Department of Neurology, University of Alabama at Birmingham Birmingham, Alabama.
Brain Behav. 2012 Nov;2(6):838-43. doi: 10.1002/brb3.97. Epub 2012 Oct 1.
Whipple disease (WD) is usually a systemic infectious disease that can have central nervous system (CNS) involvement. WD confined to the CNS is extremely rare and difficult to diagnose, but can be fatal if not treated in a timely fashion. We present the case of a 42-year-old man with a subacute dementia accompanied by a movement disorder consisting of progressive supranuclear gaze palsy, myoclonus, and ataxia. Our patient lacked the typical magnetic resonance imaging (MRI) findings reported with isolated CNS WD and had a false-positive cerebrospinal fluid (CSF) 14-3-3 protein. The patient expired, and definitive diagnosis of isolated CNS WD was made by autopsy with characteristic macrophage accumulations found in the brain but not in the gastrointestinal tract. We examine the literature on isolated CNS WD and discuss how these previously unreported findings make a rare diagnosis even more challenging. The reported patient is the first in the literature with tissue diagnosis of isolated CNS WD in the setting of normal brain MRI and positive CSF 14-3-3 protein. Isolated CNS WD should be added to the list of considerations for a false-positive CSF 14-3-3 protein. Even in the absence of typical MRI lesions, a patient with subacute progressive dementia, supranuclear gaze palsy, and other various neurologic abnormalities should have the diagnosis of isolated CNS WD considered.
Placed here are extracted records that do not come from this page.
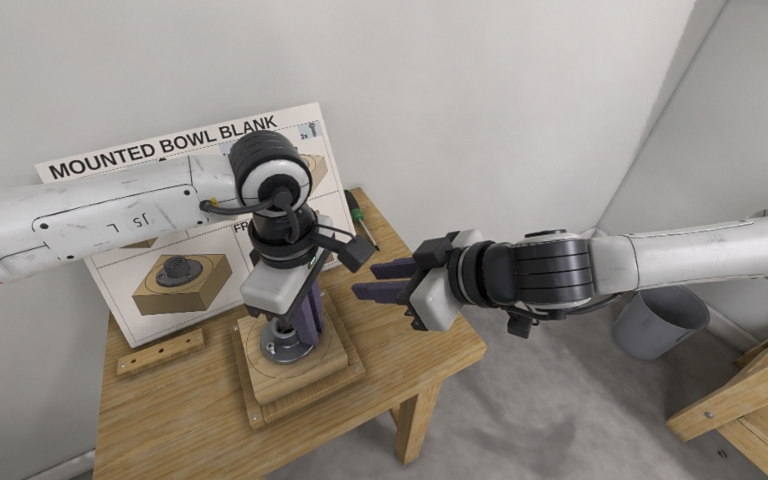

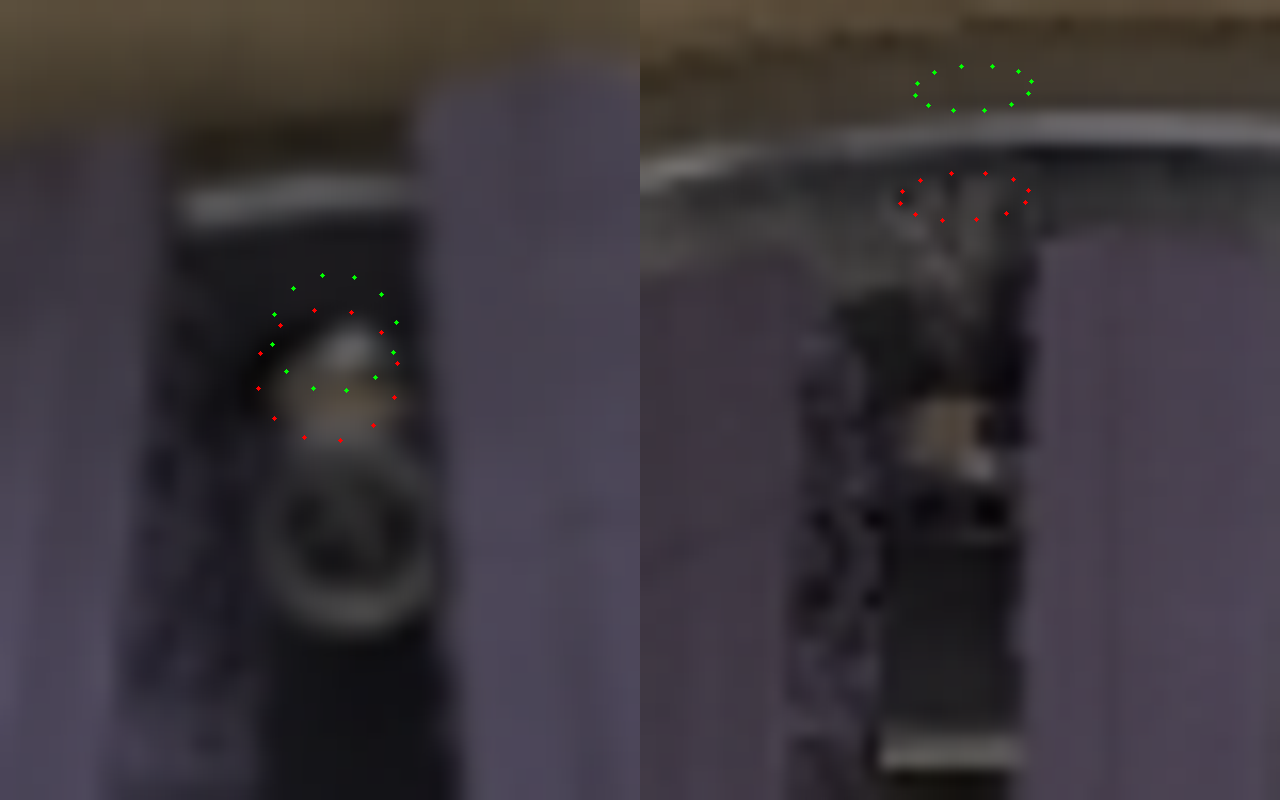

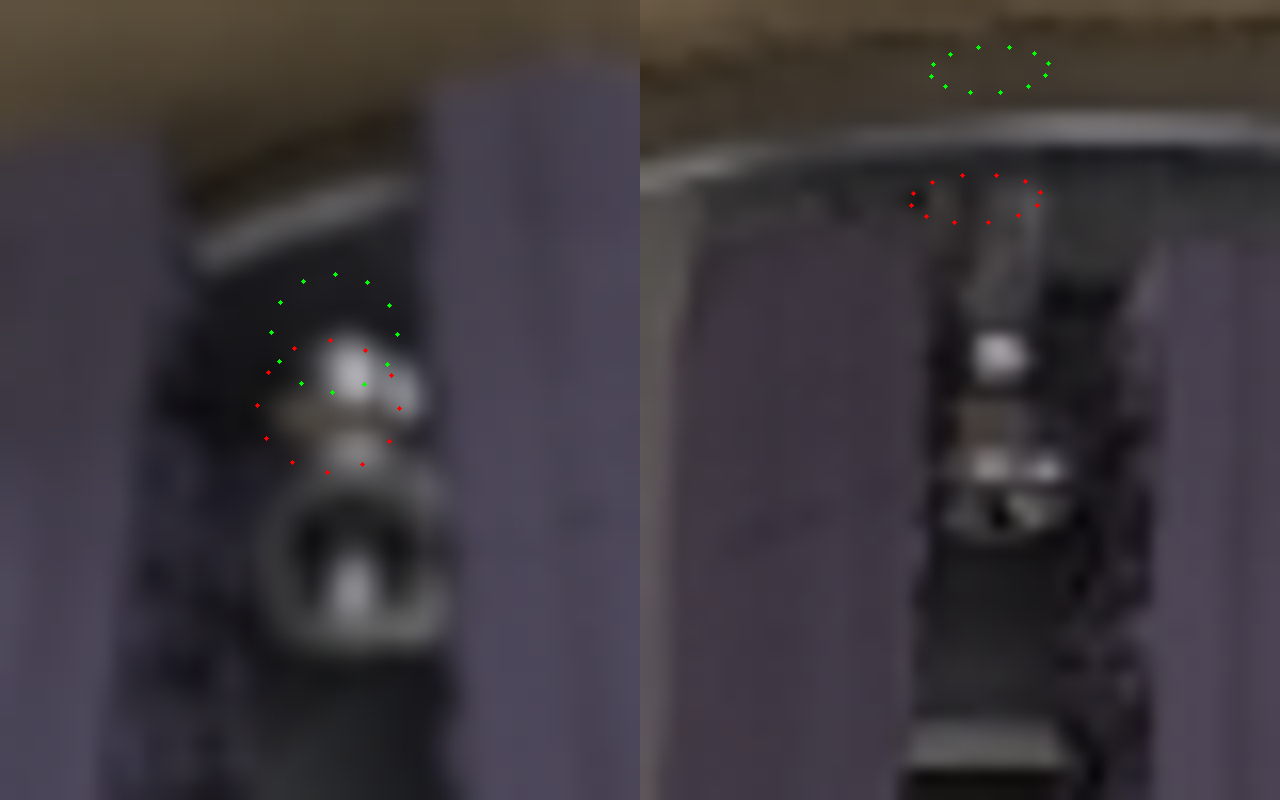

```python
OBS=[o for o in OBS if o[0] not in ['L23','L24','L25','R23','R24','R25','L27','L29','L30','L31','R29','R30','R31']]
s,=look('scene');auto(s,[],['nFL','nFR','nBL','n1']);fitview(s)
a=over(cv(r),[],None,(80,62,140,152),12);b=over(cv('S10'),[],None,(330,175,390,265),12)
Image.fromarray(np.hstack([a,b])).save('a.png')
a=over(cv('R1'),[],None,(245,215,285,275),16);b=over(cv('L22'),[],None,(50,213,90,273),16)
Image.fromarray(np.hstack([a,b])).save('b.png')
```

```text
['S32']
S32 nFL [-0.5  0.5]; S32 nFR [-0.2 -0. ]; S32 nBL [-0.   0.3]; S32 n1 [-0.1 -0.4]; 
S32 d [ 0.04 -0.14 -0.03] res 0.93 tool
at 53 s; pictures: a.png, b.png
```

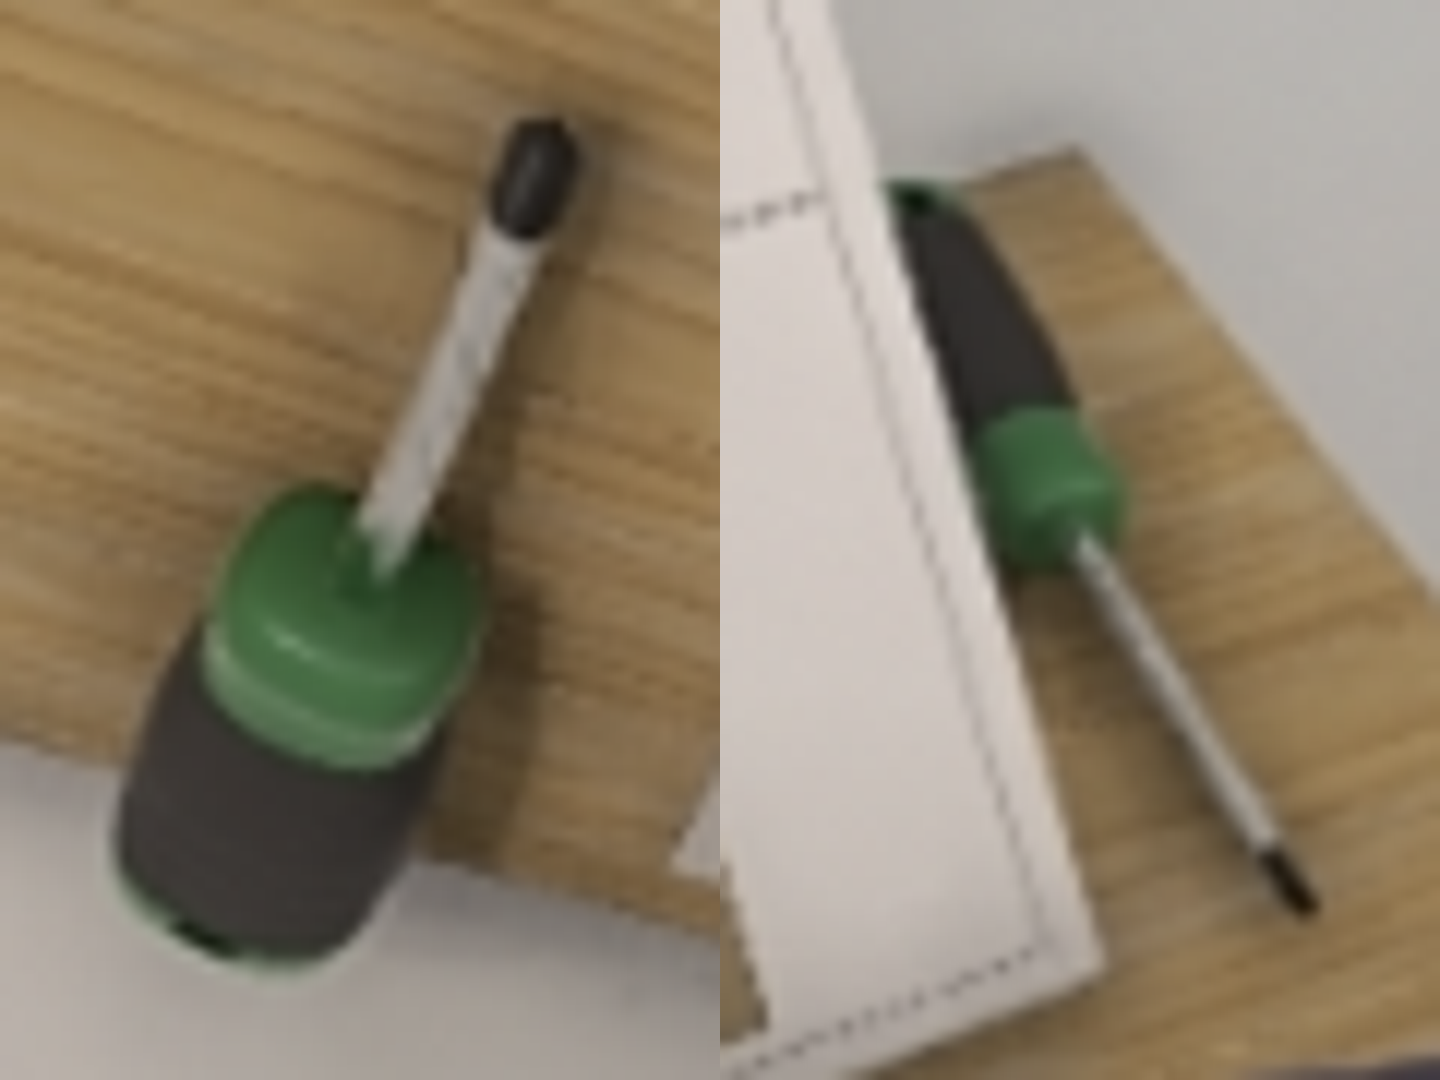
惠普尔病(WD)通常是一种全身性传染病,可累及中枢神经系统(CNS)。局限于 CNS 的 WD 极为罕见且难以诊断,但如果不及时治疗,可能致命。我们报告了一例 42 岁男性亚急性痴呆伴运动障碍,表现为进行性核上性眼球运动障碍、肌阵挛和共济失调。我们的患者缺乏孤立性 CNS WD 报道的典型磁共振成像(MRI)表现,且脑脊液(CSF)14-3-3 蛋白呈假阳性。患者死亡,尸检证实为孤立性 CNS WD 的明确诊断,大脑中存在特征性巨噬细胞聚集,但胃肠道中没有。我们检查了孤立性 CNS WD 的文献,并讨论了这些以前未报道的发现如何使罕见诊断更加困难。报告的患者是文献中首例在正常脑 MRI 和 CSF 14-3-3 蛋白阳性的情况下,经组织学诊断为孤立性 CNS WD 的患者。孤立性 CNS WD 应添加到假阳性 CSF 14-3-3 蛋白的考虑因素列表中。即使没有典型的 MRI 病变,对于亚急性进行性痴呆、核上性眼球运动障碍和其他各种神经异常的患者,也应考虑孤立性 CNS WD 的诊断。